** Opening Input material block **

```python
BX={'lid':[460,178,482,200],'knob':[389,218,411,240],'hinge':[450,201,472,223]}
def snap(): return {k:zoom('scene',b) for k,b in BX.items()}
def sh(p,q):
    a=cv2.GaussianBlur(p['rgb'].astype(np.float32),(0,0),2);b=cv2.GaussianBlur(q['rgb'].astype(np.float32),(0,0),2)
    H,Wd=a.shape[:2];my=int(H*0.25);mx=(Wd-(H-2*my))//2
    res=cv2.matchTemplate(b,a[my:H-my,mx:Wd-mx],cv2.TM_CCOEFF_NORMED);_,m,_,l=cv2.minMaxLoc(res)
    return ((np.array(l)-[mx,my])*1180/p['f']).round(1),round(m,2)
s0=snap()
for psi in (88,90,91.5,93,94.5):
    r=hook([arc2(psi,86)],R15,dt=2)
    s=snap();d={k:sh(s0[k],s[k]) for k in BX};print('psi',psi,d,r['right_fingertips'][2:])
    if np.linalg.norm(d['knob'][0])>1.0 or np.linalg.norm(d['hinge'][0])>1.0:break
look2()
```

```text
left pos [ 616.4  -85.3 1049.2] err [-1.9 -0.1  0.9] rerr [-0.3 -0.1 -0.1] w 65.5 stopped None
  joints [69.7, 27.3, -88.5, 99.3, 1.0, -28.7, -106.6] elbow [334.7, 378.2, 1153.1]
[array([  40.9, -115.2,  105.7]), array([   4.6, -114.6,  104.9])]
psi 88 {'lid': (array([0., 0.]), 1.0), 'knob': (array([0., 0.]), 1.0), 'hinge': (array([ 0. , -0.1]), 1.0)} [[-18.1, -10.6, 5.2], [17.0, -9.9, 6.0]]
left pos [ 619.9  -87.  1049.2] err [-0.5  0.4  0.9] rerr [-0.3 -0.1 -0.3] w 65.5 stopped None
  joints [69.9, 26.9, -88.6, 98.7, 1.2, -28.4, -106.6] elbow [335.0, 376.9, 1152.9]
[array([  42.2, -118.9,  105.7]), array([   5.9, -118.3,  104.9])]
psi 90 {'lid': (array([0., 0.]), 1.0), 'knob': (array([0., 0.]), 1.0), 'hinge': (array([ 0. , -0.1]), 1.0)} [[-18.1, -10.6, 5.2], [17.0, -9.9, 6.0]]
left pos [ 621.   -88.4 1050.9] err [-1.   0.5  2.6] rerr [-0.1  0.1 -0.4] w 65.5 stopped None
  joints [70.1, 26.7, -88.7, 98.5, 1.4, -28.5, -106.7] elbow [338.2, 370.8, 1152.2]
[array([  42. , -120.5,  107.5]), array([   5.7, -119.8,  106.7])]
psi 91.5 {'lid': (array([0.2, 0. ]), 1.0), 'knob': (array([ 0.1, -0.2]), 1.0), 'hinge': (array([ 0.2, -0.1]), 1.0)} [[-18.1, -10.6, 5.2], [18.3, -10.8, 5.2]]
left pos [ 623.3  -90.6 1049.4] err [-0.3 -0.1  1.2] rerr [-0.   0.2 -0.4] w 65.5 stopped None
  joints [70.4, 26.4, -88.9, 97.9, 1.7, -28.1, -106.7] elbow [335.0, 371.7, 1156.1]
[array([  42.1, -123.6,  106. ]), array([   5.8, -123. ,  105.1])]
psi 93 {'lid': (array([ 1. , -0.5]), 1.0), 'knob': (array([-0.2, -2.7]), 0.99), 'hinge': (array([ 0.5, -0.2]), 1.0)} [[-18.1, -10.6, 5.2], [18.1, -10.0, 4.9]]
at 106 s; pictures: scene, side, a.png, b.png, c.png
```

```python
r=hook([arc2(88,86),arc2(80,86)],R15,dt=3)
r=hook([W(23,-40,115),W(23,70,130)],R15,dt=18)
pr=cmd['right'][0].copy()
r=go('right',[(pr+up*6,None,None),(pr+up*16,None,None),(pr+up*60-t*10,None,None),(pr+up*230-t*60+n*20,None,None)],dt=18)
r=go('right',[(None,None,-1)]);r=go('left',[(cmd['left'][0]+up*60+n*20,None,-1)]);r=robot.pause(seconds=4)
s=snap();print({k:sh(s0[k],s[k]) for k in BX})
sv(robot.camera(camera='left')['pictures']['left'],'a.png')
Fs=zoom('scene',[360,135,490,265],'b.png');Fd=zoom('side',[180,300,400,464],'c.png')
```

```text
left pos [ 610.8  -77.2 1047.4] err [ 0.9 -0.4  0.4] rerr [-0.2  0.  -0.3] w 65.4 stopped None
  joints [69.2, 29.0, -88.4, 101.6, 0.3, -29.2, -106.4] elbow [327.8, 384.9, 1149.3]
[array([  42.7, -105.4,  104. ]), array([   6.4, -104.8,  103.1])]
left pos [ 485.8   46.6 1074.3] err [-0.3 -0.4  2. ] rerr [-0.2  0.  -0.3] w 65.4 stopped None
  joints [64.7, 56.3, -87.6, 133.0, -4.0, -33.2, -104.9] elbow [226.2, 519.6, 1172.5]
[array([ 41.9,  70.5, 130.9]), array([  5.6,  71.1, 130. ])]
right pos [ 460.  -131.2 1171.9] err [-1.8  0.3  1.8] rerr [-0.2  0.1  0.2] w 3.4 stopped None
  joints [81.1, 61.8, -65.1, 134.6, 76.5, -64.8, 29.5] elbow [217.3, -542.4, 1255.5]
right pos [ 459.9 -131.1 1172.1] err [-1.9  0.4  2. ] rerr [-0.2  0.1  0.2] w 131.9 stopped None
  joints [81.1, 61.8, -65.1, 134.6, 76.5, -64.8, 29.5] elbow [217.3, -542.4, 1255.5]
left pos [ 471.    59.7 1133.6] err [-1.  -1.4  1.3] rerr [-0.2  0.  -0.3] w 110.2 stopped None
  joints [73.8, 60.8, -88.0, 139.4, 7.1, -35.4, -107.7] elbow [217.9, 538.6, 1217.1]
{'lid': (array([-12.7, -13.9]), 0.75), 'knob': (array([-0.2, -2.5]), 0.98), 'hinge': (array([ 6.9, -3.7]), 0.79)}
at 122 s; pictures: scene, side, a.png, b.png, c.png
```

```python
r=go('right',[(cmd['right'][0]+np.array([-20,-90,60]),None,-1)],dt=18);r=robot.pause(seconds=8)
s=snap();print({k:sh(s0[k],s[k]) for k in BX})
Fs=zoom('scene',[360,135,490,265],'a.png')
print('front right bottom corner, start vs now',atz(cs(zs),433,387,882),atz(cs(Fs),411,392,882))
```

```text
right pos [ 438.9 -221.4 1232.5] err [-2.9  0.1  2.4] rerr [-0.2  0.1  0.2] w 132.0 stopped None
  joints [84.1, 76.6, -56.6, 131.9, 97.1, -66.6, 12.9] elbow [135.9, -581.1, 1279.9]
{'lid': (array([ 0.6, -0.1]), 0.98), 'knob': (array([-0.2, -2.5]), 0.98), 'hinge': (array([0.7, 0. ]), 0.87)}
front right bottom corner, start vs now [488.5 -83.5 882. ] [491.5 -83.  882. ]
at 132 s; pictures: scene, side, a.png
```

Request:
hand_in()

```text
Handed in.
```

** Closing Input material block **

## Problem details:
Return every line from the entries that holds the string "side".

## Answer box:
at 106 s; pictures: scene, side, a.png, b.png, c.png
Fs=zoom('scene',[360,135,490,265],'b.png');Fd=zoom('side',[180,300,400,464],'c.png')
at 122 s; pictures: scene, side, a.png, b.png, c.png
at 132 s; pictures: scene, side, a.png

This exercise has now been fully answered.